It’s no secret that I’m not very good at this whole being-a-grown-up thing. Occasionally I pay a bill late because I forget to open my mail for a week or two. Sometimes I go to work looking like I got dressed in the dark because… I did. And I’m still trying to figure out why books and beer are usually higher on my list of expenses than, say, food and clothing.
But one thing I’m really bad at is being in an “adult” relationship. Because I haven’t really ever done it. The only things I know about dating in your mid-twenties I either learned from my friends (who are mostly in long-term relationships that started with a random drunken college make-out) or movies. So, basically, movies. Which is why I got really nervous about my mom and my brother coming to visit this past weekend. Clearly, I want Brad to meet the fam, but if there’s anything Hollywood’s told me, it’s that meeting someone’s parents is a huge deal. Even if I don’t think it is.
So I talked to Brad about it last week. I tried to play it cool – Hey, I would love for you to meet my family, but I totally understand if it’s a little overwhelming to meet them so soon…blah blah blah. And of course he wasn’t worried at all. He said he definitely wanted to meet them, I just needed to tell him when and where to show up. So I made plans for my mom, Pete, Brad, and I to have drinks together on Saturday night.
One of my mom’s best friends from college, Marty, just recently moved to Portland, so she was excited to stay with him for the weekend. Pete was going to stay at my apartment on the floor, because Brian’s (awesome) friend Kim was in town and had dibs on the couch, but I decided to stay at Brad’s instead and give Pete the bed. My mom got in late Friday night, so Marty picked her up at the train station and she said she’d call me for breakfast on Saturday morning.
Bright and early Saturday morning, I got a call from my brother saying my mom had called about breakfast and he didn’t know whether it was okay to tell her that I wasn’t actually at my apartment with him. I called her back and told her I had stayed at Brad’s, since there were so many people staying at my apartment and this way Pete didn’t have to sleep on the floor or share a bed with his 25-year-old sister.
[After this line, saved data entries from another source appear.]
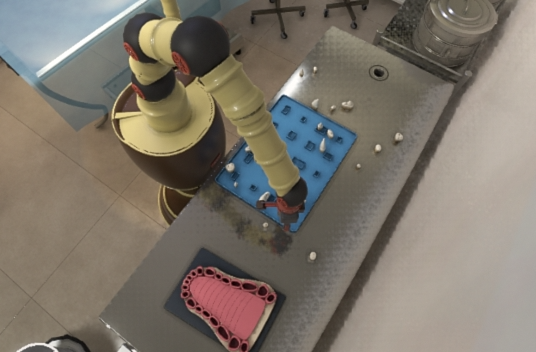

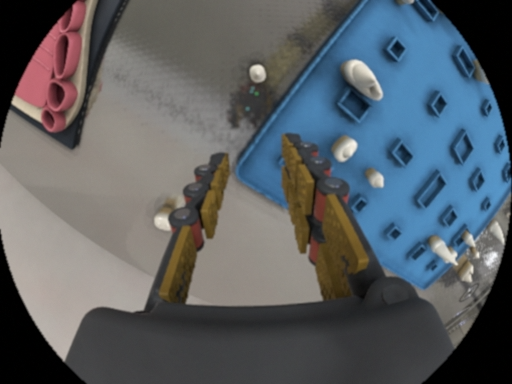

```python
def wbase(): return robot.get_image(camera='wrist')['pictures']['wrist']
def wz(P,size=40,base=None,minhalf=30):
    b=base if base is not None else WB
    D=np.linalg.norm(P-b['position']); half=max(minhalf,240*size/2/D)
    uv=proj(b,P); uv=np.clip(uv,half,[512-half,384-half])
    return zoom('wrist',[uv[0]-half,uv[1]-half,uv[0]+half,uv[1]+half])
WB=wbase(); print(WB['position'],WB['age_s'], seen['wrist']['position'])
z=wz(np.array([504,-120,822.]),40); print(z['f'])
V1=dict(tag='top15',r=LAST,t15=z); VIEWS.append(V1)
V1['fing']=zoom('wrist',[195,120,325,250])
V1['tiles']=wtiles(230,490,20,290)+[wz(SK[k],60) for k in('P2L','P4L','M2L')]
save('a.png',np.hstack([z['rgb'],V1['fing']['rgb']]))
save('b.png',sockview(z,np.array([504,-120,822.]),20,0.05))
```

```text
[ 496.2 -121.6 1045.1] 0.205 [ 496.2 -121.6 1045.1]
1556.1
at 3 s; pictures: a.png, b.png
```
She responded, “Meg, there are about a million reasons for you to stay at Brad’s, and that is the least of them.”
I told her she and Marty should go pick up Pete and go to breakfast and I’d meet them there. Brad had to drive me home and get his bike, plus I needed to shower and get ready. So, we drove to my apartment and were hugging goodbye in front of the entrance when I looked across the street and saw my mom and Marty, standing in the Park Blocks, waving and giggling at us.
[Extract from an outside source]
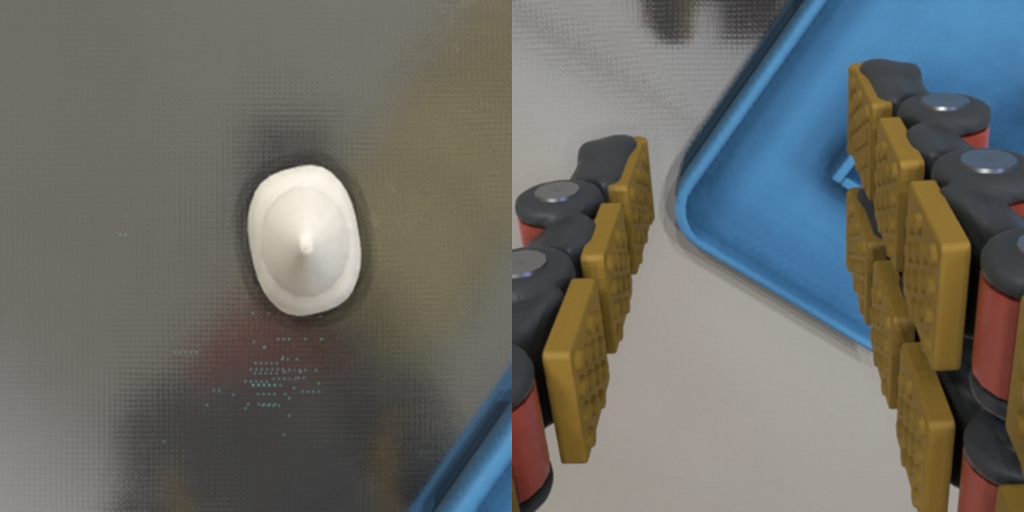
Now, one thing I haven’t told you about Marty is that he’s a photographer. He never leaves home without at least one camera. So he wasted no time in picking up the one around his neck and snapping a few “paparazzi” shots of us.
This was me, being embarrassed and explaining to Brad that he didn’t get to wait until that night to meet my mom. Turns out he was actually excited to see her. I was the only one who was mortified.
Moral of the story: I’m awkward. Brad’s not. My family loved him. And I look absolutely terrible in the mornings.